Tuesday, February 14, 2012

Richard Egarr at Boston Early Music Festival




Local early music aficionados know that Richard Egarr is one of the most exciting conductors alive - his recent interpretations of Haydn's "Clock" Symphony and Beethoven's Eighth (at Handel and Haydn) have been nothing short of electrifying. He's the kind of conductor who somehow balances dynamic spontaneity with real intellectual rigor; he doesn't merely conjure rarefied emotional "colors;" he instills ideas in his performances. At an Egarr concert, you can often feel the whole audience on the edge of its collective seat, wondering with delighted anticipation what exactly is going to happen next, what new perspective is going to be revealed - even in pieces everyone practically knows by heart.

So my hopes were high as I settled in for last week's Boston Early Music Festival evening of seventeenth-century harpsichord pieces performed by this daring musician - who got his start as, yes, a keyboardist.

But is it fair or unfair to say that I was slightly disappointed, because the performance wasn't thrilling, but merely very fine?  This is a problem most artists would like to have, I suppose - the problem of past achievements raising expectations to an extraordinary degree. Still, it feels mean-spirited somehow, doesn't it, to carp over quality that is merely rewarding and not as dazzling or thought-provoking as you'd hoped.

Then again, it seemed odd that Egarr's conducting dazzle was often slightly lacking in his own playing, as he himself pointed out that the musical notation of the harpsichord's heyday allowed performers enormous room for improvisation.  (Which is absolutely true - early music notation is sometimes so open it's reminiscent of jazz.)  Perhaps there was simply something a bit constricted about several of the pieces he played, fine as they were; or perhaps Egarr gets most fired up by intellectual, as opposed to simply musical, content (they're not exactly the same thing).  Indeed, I noted that when he turned to larger canvases - when he played the songs of Purcell, or limned the dense fire of Froberger - Egarr seemed to re-gain some of the edge I remembered from his conducting.

Or maybe my dissatisfaction stemmed from the fact that I wasn't quite buying what Egarr was selling in his many comments from the stage (charming and companionable as these asides were).  Egarr likes to point out the many similarities between the harpsichord and the lute - and don't laugh, he's quite right in many ways; both are "plucked" instruments, of course, and early music written for harpsichord looks a lot like music written for lute, with unmeasured stanzas practically free of rhythmic cues.

But is a harpsichord really a giant, mechanized lute, as Egarr quipped?  Somehow I don't think so.  As soon as you listen to a harpsichord, you realize that comparing it to a lute is a bit like pointing out that a sax is just a brass clarinet; perhaps, but this doesn't tell you anything you really want to know.  Not only is the harpsichord's timbre utterly unique - that silvery, melancholy creak that famously has been compared to skeletons dancing - but something of the nature of the keyboard (a kind of geometric abstraction) inevitably seems to manifest itself in its music.  In some deep way it's just not a lute.

Oh, well!  Despite all these quibbles and caveats, I must admit that Egarr is always a subtle and probing performer, whether he thinks he's playing a harpsichord or a glockenspiel.  Alas, he didn't inspire in me the love he clearly feels himself for Louis Couperin (despite the solemn charms of the famous Tombeau de M. de Blancrocher, as well as the richly-wrought Chaconne that Egarr saved for last); for me, in the end, the ornamentation has gotten so encrusted in Couperin that I can't always quite scan where the ornament ends and the actual theme begins.
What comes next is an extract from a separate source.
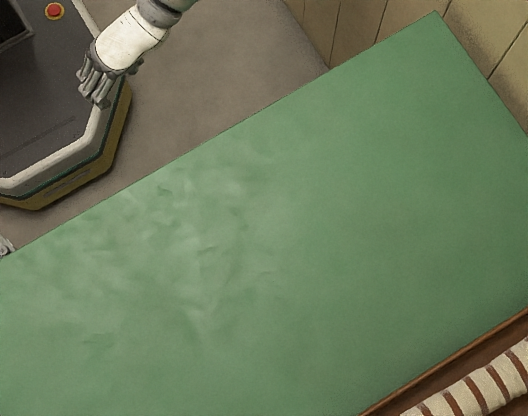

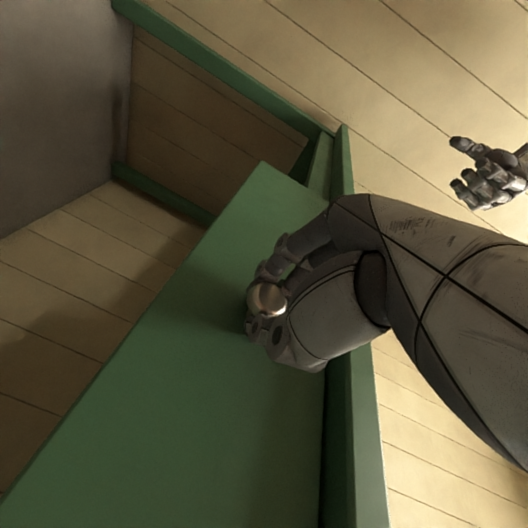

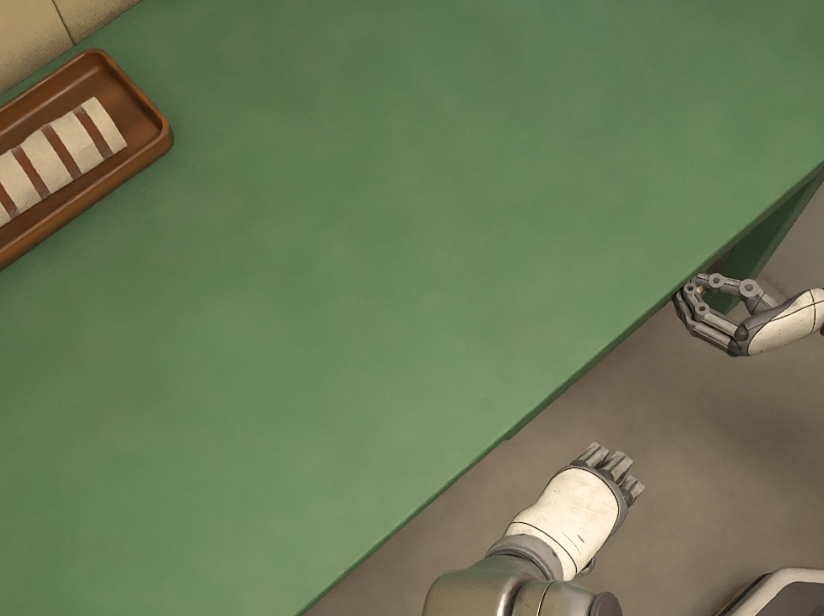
But I was quite taken with Egarr's readings of Purcell - but then I'm always taken with Purcell; what was strange here was to discover the composer's familiar voice "singing" even in pieces such as A New Ground, which are essentially patterns of higher notes moving like lattices over patterns of lower notes (i.e., the "ground").

Even more intriguing were the pieces by Johann Jakob Froberger, a pioneer of program music who doesn't have nearly the modern profile he clearly deserves. His Toccata II in D Minor was compellingly impacted and thorny, while the grimly funny Tombeau fait à Paris sur la mort de Monsieur Blancheroche sparkled with a glints of a peculiarly sardonic sympathy.  Poor Monsieur Blancheroche (whose death inspired Couperin, too) was a famous virtuoso of his day who perished after a drunken tumble down a flight of stairs.  Froberger was actually present at the tragedy, but his elegy comes off as something more like a grimly ironic chuckle; it even closes with a scale that plunges head over heels down into the bass.  M. Blancheroche reportedly gave up the ghost before a priest could administer last rites, so who knows where his poor spirit is lodged now - which only gives a final twist to Froberger's tumbling little joke.  Ah yes - somewhere skeletons are definitely dancing to this one.